Calling the clinic an "assembly line with no regard" for patients, the prosecutor argued Dr Gosnell was grossly incompetent as an abortion provider and had sought to get rich by employing unqualified staff and keeping a dirty, out-of-date clinic.

He alleged that two mentally unstable medical assistants and a teenager were on duty delivering anaesthesia the night Mongar came in.

"If that doesn't tell you right away what kind of practice Dr Gosnell ran, nothing will,'' Mr Cameron said.

Defence lawyer Jack McMahon told jurors on Monday prosecutors had manipulated former employees of the clinic into testifying, while creating "the most extraordinary hype and exaggeration in the history of the justice system".

Mr McMahon acknowledged jurors had seen horrifying images during the trial, but argued that prosecutors did not have definitive proof the foetuses were viable and alive.

"Abortion, as is any surgical procedure, isn't pretty," he said. "It's bloody. It's real. But you have to transcend that."

'La-la land'

He also called prosecutors "elitist" and "racist" for pursuing Dr Gosnell, who is black and served mostly poor minority women.

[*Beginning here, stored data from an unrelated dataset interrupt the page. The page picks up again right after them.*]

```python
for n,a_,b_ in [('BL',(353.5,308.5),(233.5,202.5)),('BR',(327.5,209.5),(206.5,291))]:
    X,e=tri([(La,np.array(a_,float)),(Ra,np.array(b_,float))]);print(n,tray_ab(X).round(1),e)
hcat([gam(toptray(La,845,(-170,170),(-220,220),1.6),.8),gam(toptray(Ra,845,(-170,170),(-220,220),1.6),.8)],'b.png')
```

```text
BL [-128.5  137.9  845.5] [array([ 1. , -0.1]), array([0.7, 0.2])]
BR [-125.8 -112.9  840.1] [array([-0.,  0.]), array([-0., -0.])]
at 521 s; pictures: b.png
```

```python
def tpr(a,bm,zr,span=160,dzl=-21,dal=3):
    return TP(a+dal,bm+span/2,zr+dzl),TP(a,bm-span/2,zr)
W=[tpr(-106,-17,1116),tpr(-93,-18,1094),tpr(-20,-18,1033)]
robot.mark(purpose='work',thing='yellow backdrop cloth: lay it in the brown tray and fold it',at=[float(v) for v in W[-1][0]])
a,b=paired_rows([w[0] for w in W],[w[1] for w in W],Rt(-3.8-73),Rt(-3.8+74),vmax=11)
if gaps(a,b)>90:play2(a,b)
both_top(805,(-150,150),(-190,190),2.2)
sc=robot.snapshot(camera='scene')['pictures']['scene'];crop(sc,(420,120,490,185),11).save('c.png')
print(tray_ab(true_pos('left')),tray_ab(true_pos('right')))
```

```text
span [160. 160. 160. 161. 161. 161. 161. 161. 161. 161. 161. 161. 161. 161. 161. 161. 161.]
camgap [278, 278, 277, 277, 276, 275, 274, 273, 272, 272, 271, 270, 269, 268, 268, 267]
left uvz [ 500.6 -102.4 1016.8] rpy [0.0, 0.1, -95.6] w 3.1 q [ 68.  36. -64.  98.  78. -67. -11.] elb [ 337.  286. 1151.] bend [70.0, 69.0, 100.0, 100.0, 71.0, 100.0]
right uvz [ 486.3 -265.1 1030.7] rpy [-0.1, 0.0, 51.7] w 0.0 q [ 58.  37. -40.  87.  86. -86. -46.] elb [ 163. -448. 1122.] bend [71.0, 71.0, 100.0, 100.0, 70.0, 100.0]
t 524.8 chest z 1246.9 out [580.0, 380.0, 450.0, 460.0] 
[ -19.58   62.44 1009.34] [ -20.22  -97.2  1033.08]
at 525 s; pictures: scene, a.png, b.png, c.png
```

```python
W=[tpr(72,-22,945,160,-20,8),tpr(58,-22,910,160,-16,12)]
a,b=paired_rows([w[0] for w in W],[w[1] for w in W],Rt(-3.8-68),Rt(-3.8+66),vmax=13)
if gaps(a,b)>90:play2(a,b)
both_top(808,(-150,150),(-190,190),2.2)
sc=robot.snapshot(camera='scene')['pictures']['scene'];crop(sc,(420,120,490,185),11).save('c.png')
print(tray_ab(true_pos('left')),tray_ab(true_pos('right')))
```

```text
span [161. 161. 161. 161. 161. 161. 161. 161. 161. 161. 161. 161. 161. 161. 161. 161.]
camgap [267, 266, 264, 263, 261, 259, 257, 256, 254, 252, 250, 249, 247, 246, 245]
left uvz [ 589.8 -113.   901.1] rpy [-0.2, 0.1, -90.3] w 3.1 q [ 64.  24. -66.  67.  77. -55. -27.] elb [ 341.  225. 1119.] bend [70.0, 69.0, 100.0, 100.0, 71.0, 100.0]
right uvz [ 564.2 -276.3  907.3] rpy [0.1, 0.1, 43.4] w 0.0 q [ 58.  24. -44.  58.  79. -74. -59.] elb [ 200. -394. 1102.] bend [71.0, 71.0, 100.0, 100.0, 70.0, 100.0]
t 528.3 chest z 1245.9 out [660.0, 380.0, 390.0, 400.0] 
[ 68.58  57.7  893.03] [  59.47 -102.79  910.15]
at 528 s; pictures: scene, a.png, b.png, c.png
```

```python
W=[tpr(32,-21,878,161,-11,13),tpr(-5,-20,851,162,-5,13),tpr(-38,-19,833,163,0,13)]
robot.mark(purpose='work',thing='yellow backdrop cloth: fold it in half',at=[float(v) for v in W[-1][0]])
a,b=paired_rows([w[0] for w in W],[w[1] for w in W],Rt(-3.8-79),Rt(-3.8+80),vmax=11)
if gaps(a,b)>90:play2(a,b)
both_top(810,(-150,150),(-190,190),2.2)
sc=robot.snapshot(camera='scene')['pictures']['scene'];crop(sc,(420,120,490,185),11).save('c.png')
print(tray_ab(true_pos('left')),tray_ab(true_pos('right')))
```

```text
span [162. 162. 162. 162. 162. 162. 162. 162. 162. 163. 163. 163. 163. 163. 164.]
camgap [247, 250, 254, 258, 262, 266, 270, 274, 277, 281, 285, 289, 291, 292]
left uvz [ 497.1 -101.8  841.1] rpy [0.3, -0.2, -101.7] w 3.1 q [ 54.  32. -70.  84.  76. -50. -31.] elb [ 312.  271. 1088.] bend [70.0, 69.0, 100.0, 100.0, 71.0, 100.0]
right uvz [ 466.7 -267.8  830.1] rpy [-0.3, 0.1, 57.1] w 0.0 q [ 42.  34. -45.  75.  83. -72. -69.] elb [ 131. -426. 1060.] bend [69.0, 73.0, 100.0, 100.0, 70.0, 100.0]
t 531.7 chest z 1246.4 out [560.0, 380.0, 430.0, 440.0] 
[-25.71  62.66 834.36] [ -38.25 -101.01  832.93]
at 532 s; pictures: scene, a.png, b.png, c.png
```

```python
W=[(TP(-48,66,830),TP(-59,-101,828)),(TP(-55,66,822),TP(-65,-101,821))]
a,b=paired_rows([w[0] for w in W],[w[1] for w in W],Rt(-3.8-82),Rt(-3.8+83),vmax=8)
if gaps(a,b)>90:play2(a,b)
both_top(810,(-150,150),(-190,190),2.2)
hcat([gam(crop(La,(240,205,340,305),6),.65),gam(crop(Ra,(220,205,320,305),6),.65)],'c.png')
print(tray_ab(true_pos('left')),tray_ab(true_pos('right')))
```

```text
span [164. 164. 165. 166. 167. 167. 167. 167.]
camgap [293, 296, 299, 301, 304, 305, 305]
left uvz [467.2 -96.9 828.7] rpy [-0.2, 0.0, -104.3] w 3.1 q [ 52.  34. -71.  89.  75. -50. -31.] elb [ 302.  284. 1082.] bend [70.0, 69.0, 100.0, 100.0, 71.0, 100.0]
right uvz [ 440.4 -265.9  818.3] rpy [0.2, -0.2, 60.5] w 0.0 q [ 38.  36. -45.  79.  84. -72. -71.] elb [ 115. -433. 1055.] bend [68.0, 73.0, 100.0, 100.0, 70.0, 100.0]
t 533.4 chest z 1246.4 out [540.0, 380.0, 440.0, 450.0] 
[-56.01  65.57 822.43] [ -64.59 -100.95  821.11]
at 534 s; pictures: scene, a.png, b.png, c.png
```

"We know why he was targeted,'' Mr McMahon said. "If you don't see that reality... you're living in some sort of la-la land."

During the trial, Judge Jeffrey Minehart threw out three other murder charges involving aborted foetuses, citing insufficient evidence that they were born alive and then killed.

Prosecutors have argued Dr Gosnell would not have cut the foetuses' spines unless he feared they had survived abortion.

Former staff have testified they saw aborted foetuses move after the procedure on at least two occasions, only to have Dr Gosnell explain the movements as an involuntary response.

In one case, Ashley Baldwin, a former employee said, "the chest was moving".

Abortions in Pennsylvania are illegal if not performed by a licensed doctor and if done past the 24th week of pregnancy when the mother's life is not in danger.

According to a grand jury report, external, records of the length of the pregnancies at the time of the abortions were falsified by non-medical staff. Other records were lost entirely.